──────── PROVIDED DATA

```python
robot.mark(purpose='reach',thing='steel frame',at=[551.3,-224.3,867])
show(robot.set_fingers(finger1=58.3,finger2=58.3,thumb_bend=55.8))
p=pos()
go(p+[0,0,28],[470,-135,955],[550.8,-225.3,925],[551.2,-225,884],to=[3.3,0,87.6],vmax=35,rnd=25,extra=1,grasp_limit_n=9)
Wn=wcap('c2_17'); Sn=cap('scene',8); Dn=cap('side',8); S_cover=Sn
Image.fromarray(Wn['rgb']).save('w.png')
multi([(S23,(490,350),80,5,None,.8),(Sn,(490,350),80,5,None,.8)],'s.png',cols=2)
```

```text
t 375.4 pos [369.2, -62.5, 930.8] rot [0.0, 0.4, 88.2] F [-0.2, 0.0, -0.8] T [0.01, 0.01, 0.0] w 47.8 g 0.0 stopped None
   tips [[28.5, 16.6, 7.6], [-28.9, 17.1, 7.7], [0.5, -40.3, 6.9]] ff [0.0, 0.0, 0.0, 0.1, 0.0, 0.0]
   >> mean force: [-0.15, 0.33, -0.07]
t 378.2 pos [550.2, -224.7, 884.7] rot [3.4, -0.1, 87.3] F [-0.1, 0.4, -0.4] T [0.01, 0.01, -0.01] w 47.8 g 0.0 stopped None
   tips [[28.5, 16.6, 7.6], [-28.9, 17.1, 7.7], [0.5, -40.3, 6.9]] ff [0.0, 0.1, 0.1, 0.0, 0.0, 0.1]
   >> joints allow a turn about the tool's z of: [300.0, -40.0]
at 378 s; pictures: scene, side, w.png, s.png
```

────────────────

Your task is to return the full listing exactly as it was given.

```python
robot.mark(purpose='reach',thing='steel frame',at=[551.3,-224.3,867])
show(robot.set_fingers(finger1=58.3,finger2=58.3,thumb_bend=55.8))
p=pos()
go(p+[0,0,28],[470,-135,955],[550.8,-225.3,925],[551.2,-225,884],to=[3.3,0,87.6],vmax=35,rnd=25,extra=1,grasp_limit_n=9)
Wn=wcap('c2_17'); Sn=cap('scene',8); Dn=cap('side',8); S_cover=Sn
Image.fromarray(Wn['rgb']).save('w.png')
multi([(S23,(490,350),80,5,None,.8),(Sn,(490,350),80,5,None,.8)],'s.png',cols=2)
```

```text
t 375.4 pos [369.2, -62.5, 930.8] rot [0.0, 0.4, 88.2] F [-0.2, 0.0, -0.8] T [0.01, 0.01, 0.0] w 47.8 g 0.0 stopped None
   tips [[28.5, 16.6, 7.6], [-28.9, 17.1, 7.7], [0.5, -40.3, 6.9]] ff [0.0, 0.0, 0.0, 0.1, 0.0, 0.0]
   >> mean force: [-0.15, 0.33, -0.07]
t 378.2 pos [550.2, -224.7, 884.7] rot [3.4, -0.1, 87.3] F [-0.1, 0.4, -0.4] T [0.01, 0.01, -0.01] w 47.8 g 0.0 stopped None
   tips [[28.5, 16.6, 7.6], [-28.9, 17.1, 7.7], [0.5, -40.3, 6.9]] ff [0.0, 0.1, 0.1, 0.0, 0.0, 0.1]
   >> joints allow a turn about the tool's z of: [300.0, -40.0]
at 378 s; pictures: scene, side, w.png, s.png
```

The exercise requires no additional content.